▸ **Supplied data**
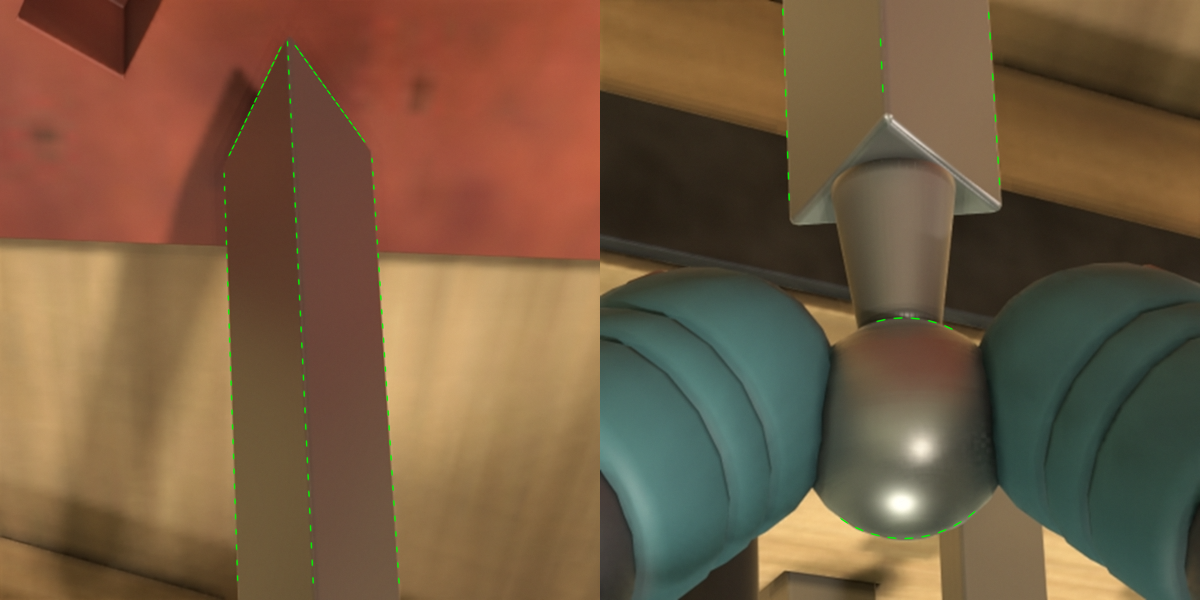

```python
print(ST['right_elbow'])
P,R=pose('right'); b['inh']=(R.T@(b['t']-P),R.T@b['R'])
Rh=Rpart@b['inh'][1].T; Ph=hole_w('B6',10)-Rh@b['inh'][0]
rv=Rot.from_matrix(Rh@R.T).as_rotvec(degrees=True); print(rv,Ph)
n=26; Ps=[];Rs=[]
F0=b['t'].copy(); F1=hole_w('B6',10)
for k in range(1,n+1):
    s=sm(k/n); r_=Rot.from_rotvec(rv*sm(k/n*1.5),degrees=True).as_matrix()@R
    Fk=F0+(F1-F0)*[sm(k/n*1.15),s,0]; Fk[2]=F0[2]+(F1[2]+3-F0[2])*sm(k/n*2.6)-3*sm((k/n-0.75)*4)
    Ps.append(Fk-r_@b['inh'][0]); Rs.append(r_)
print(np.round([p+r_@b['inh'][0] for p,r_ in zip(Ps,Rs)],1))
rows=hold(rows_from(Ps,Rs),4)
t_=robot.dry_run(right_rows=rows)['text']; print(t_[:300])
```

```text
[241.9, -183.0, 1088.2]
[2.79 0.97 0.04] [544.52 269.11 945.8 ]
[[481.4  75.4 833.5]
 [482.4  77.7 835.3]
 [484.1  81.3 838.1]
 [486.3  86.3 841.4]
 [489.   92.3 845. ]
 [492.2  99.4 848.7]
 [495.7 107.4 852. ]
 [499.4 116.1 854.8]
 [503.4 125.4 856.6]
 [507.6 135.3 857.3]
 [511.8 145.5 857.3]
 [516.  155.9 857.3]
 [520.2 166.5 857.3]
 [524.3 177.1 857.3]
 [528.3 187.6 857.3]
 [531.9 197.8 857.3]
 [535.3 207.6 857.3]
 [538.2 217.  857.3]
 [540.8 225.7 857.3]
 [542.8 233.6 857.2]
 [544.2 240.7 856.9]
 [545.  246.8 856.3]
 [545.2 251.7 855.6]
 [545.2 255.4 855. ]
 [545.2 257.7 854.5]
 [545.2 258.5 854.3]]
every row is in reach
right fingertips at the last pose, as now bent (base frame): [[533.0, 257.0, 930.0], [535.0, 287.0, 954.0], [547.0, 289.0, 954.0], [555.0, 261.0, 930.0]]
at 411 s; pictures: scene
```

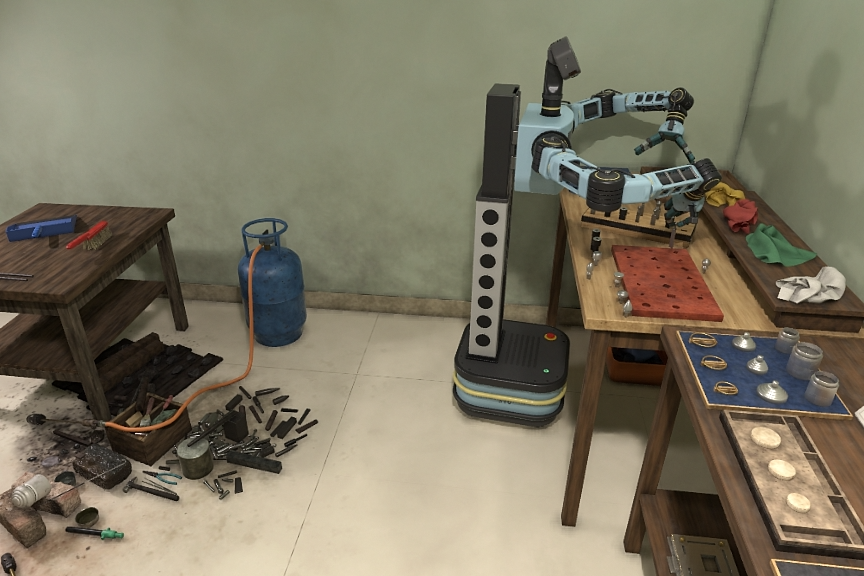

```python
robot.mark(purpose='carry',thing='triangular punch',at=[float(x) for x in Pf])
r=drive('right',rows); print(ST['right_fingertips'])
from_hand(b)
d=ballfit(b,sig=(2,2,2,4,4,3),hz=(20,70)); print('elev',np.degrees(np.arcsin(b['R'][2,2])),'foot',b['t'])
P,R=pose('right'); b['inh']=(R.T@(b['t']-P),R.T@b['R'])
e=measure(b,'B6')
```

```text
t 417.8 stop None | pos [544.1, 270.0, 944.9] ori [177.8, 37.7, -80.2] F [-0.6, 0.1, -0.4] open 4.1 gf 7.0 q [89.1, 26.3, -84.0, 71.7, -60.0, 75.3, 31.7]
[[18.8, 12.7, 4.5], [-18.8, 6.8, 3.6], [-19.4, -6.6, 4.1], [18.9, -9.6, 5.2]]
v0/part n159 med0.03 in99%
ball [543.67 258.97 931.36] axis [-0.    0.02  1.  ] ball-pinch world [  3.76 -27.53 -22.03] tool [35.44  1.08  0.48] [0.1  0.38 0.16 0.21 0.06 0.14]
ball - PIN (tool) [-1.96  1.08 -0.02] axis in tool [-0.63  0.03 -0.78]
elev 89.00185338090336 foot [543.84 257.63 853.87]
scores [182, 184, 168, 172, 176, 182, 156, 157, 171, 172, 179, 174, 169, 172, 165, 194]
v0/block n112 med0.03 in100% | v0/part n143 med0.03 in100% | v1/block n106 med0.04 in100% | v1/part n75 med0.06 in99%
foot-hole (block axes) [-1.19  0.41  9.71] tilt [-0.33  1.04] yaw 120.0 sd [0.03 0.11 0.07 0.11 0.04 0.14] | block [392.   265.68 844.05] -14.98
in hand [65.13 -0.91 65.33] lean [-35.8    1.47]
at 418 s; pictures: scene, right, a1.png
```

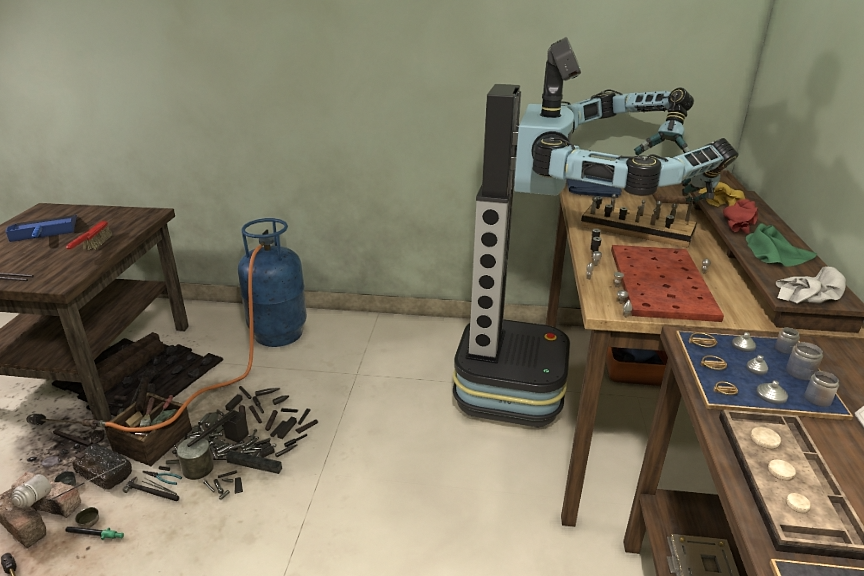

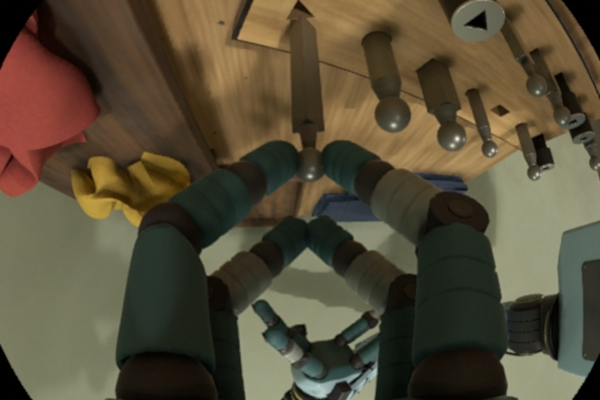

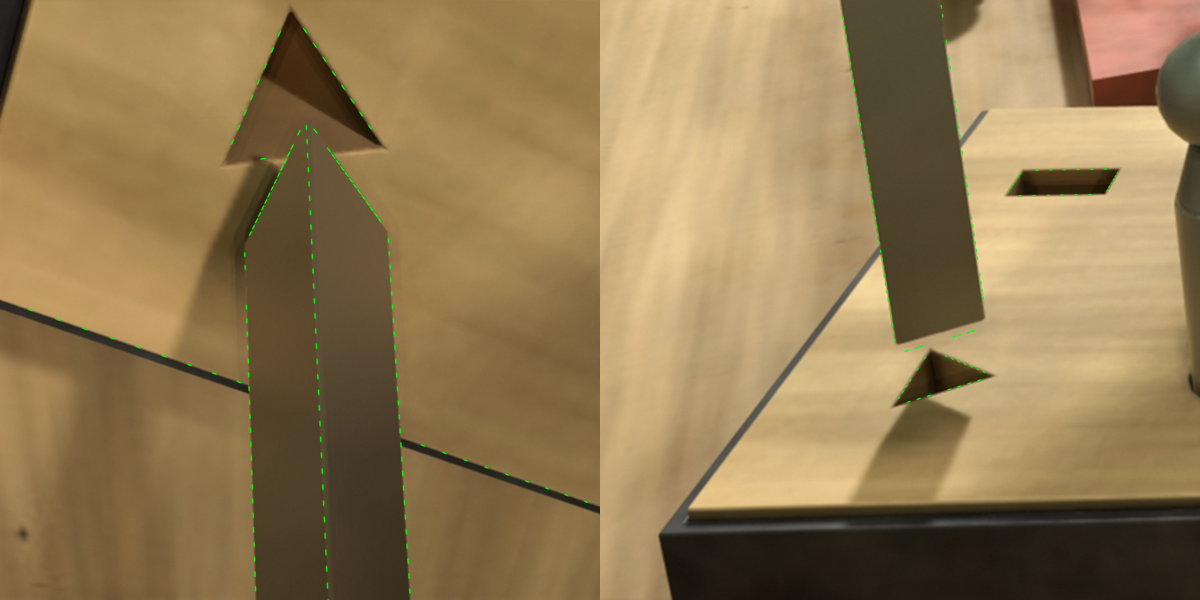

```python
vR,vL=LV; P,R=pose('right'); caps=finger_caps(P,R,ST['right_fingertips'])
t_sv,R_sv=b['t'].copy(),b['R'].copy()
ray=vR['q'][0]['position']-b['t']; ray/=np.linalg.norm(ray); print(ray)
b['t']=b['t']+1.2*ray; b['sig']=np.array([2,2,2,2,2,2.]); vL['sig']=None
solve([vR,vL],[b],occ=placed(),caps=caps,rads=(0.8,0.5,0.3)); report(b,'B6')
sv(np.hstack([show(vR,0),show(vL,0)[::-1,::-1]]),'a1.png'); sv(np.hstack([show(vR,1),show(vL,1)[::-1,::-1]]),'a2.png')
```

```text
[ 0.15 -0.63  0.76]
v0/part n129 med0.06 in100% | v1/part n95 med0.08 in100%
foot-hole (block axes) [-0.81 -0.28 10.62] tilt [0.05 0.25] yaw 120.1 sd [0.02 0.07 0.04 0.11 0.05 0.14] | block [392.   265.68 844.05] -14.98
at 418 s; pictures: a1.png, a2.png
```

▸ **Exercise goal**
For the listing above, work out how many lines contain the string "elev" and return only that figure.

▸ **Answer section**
2